A éviter..se dit il encore gôliste???
Ce type est l’incarnation du plus grand défauts des LR. Tricolore à l’extérieur mais à l’intérieur europeiste. Ça fait 50 ans que les europeistes sont à la tête de ce pays , il faut des souverainistes à la tête de la France.
Et aussi et surtout arriviste avant tout ! Un LR quoi !
Un nullard, surtout.
Franchement je croyais que l’in avait déjà touché le fond de la bêtise et de l’inculture avec JF Copé ( l’anti aigle de Meaux ) mais là!!!!! C’est quasiment la fosse des Mariannes !!!! Et en plus ramener Drumont, il fallait oser !!!!!
Avec des Copé, Bertrand, Barnier, Wauquiez…les LR n’ont pas besoin d’ennemis ! Mais qu’attend donc Retailleau pour virer tous ces traîtres qui de plus, à un titre ou à un autre, ont participé à l’effondrement du pays ? Il apparait déjà que s’agissant de 2027, pour les LR, la messe est dite !
Retailleau est comme eux, ne vous y trompez pas, il vous trahira dès que cela lui sera utile !
retailleau fait partie intégrante de toute l’équipe que vous citez ! Ouvrez les yeux
La nullité politique en personne.
Au secours
Degout et mepris pour ce vieil enracine dans les magouilles politiciennes qui ne connaissait meme pas le prix d’un pain au chocolat …Ces gens ont pactise avec la gauche culturelle et moralisatrice et ont laisse detruire sa jeunesse par leurs compromissions et leur complicite sur toutes les grandes questions societales .Vivement un Pol Pot de droite pour envoyer ces gens en enfer .
Sortir de l’ENA n’a jamais été signe d’intelligence ou de culture. C’est juste avoir une bonne mémoire pour retenir ses cours. (cf Macron)
comprend pas qu’il soit encore sur les plateaux
Les défauts de l’armure ont pris naissance dans les formations, la fréquentation d’une école aux collets montés, où on glorifie le narcissisme.
Copé a certainement des qualités, ce que soulignerait P.Praud, mais il est gangréné par son idéologie dès qu’il sort de son confort habituel, la gestion de sa bonne ville de Meaux. D’ailleurs très bien tenue, aux sens propre et figuré. Dommage qu’il se révèle si fermé dès qu’il doit ouvrir les yeux sur d’autres horizons. Ce n’est pas avec de tels états d’esprit que la France se relèvera.
Le futur Chef d’Etat, outre une personnalité forte indispensable, devra faire abstraction de toute idéologie ringarde, sectaire.
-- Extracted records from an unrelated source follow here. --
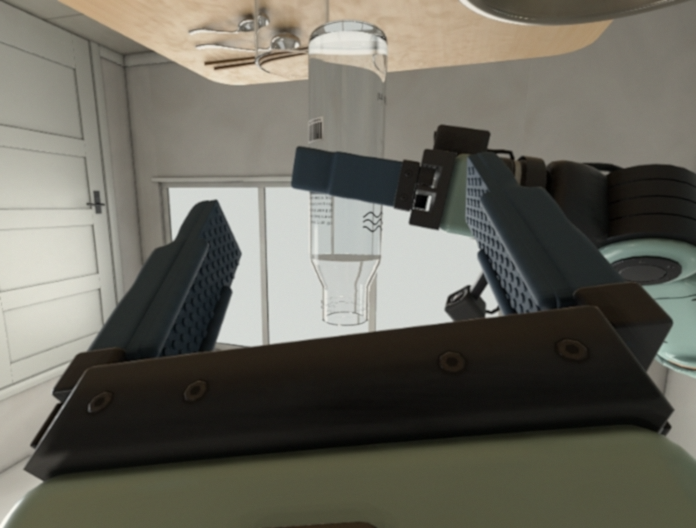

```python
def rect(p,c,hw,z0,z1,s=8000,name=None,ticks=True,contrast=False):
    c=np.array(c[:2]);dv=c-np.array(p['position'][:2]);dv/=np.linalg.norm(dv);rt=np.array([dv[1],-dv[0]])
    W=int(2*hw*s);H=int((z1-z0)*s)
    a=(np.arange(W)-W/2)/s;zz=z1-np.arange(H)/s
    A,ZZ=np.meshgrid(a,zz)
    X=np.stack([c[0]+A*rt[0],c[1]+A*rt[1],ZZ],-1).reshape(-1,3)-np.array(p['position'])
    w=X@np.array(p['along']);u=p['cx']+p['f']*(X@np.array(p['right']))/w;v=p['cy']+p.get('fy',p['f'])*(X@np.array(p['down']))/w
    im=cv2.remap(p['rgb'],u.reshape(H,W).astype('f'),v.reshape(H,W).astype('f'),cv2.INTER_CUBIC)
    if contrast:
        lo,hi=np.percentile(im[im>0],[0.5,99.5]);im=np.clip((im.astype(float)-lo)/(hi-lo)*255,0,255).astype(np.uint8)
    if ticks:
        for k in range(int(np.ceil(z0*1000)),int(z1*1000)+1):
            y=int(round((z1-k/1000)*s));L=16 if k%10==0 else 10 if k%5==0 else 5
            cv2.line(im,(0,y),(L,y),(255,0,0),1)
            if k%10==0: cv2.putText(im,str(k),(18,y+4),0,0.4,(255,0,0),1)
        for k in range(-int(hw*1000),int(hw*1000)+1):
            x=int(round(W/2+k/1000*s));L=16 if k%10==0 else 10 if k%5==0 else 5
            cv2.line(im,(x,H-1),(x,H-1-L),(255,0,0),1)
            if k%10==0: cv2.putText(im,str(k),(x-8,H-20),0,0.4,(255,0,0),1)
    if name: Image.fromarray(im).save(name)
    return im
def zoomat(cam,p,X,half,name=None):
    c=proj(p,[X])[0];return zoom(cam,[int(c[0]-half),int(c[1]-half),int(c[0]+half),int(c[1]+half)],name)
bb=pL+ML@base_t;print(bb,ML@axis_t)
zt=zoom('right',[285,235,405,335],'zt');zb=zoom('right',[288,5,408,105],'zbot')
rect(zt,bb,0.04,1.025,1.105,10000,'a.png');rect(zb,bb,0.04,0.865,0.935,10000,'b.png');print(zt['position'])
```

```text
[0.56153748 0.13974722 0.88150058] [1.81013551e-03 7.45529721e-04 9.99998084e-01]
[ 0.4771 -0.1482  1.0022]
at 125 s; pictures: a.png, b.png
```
Il devra se révéler ouvert, sans à priori sur le « sexe des uns et des autres, travailler avec toutes les potentialités, être rassembleur et apaisant. Ce n’est qu’à ces conditions qu’il fera bouger notre France inerte, où chacun est calfeutré dans sa caverne..
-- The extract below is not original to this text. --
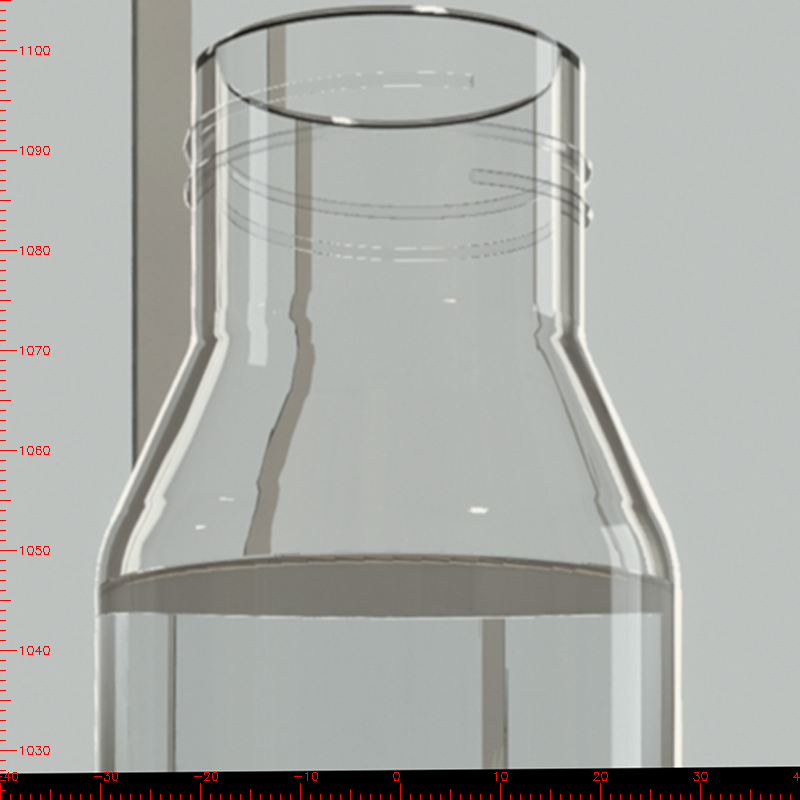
Copé ne mérite pas qu’on lui prête attention, encore moins que vous écriviez un article sur lui. Il incarne cette Droite de Wauquiez sans valeurs ni courage, cette Droite molle sans convictions qui s’aimerait de Gauche.
bien d’accord avec vous
Copé, bouffi d’orgueil, fait partie des fossoyeurs de la droite, qu’il se taise
Vrai. Has been sans avoir été.
« être énarque et dire des sottises » ? Mais ils ne font que ça les Hollande, Royal, Macron, Lemaire etc. Parfois ils ne disent pas que des sottises (Chevènement, Villiers ) mais alors ils ne font rien de ce qu’ils disent !
le mensonge est devenus une seconde nature chez eux mentir deviens naturel car ils ne peuvent plus dire la vérité
Le Maire de Meaux est un adepte du double langage ou langage de circonstances, n’est il pas l’avocat d’une des entreprise installatrice d’éoliennes dont les français ne veulent pas, etc…
et champion toute catégorie du « vivre ensemble »
Copé aura beaucoup fait pour diviser la droite. Son opposition à François Fillon a conduit à l’éclatement des LR.